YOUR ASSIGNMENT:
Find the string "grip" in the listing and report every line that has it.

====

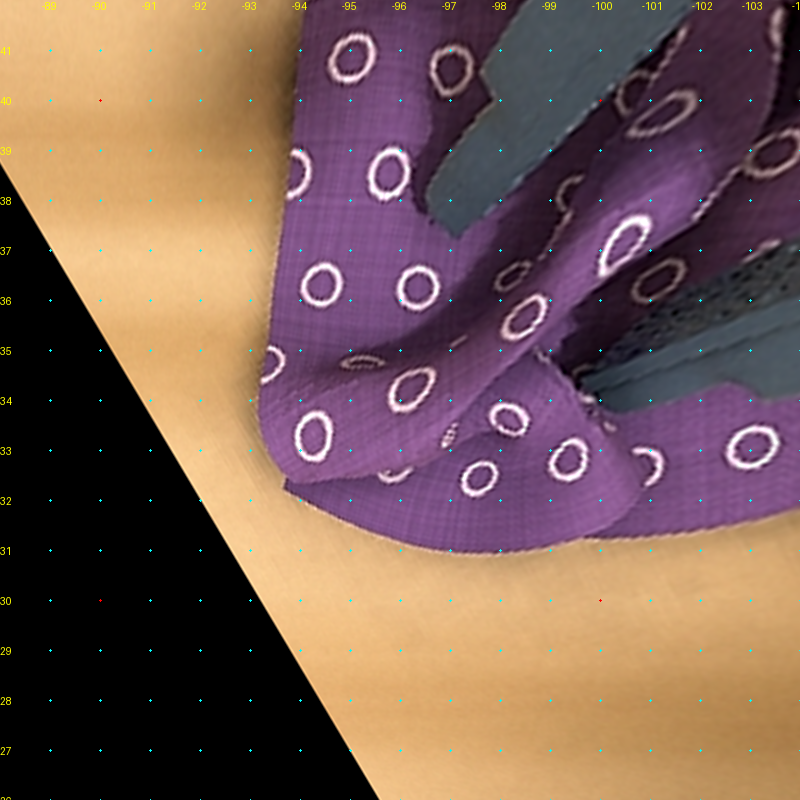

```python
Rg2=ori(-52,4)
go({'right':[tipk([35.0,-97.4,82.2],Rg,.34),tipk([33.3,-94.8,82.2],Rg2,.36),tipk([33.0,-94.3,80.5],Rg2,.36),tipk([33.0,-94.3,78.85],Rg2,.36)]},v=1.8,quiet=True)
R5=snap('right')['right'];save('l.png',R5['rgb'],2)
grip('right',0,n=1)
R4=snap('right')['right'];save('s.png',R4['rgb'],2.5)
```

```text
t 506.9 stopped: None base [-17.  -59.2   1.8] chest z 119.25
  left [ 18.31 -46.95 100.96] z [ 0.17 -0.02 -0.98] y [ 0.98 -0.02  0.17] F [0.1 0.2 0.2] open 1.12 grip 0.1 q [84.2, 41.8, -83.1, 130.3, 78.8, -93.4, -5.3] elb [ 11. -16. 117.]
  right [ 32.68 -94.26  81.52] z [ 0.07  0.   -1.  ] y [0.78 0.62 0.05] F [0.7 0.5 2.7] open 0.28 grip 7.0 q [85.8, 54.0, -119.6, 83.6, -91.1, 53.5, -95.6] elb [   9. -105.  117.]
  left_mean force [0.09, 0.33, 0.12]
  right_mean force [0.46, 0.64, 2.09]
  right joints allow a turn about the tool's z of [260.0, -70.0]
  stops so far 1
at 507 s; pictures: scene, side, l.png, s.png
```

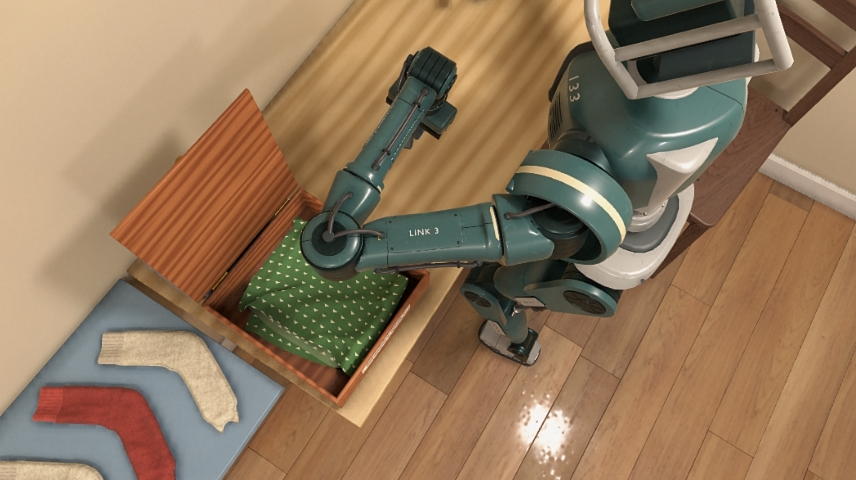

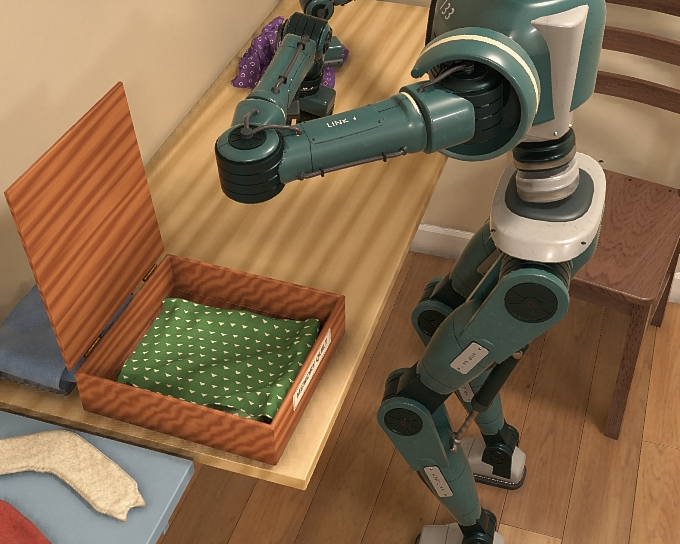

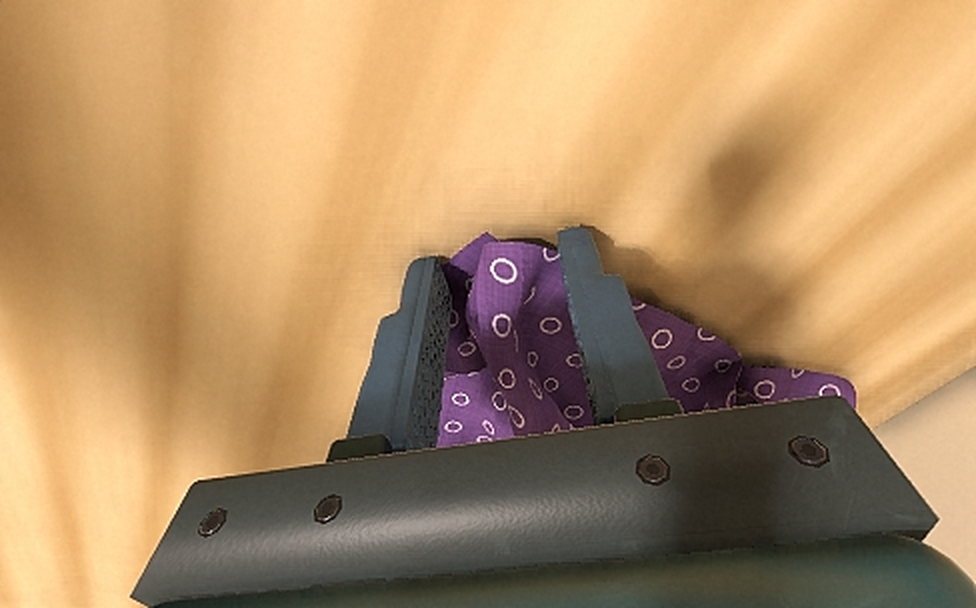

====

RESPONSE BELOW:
grip('right',0,n=1)
  left [ 18.31 -46.95 100.96] z [ 0.17 -0.02 -0.98] y [ 0.98 -0.02  0.17] F [0.1 0.2 0.2] open 1.12 grip 0.1 q [84.2, 41.8, -83.1, 130.3, 78.8, -93.4, -5.3] elb [ 11. -16. 117.]
  right [ 32.68 -94.26  81.52] z [ 0.07  0.   -1.  ] y [0.78 0.62 0.05] F [0.7 0.5 2.7] open 0.28 grip 7.0 q [85.8, 54.0, -119.6, 83.6, -91.1, 53.5, -95.6] elb [   9. -105.  117.]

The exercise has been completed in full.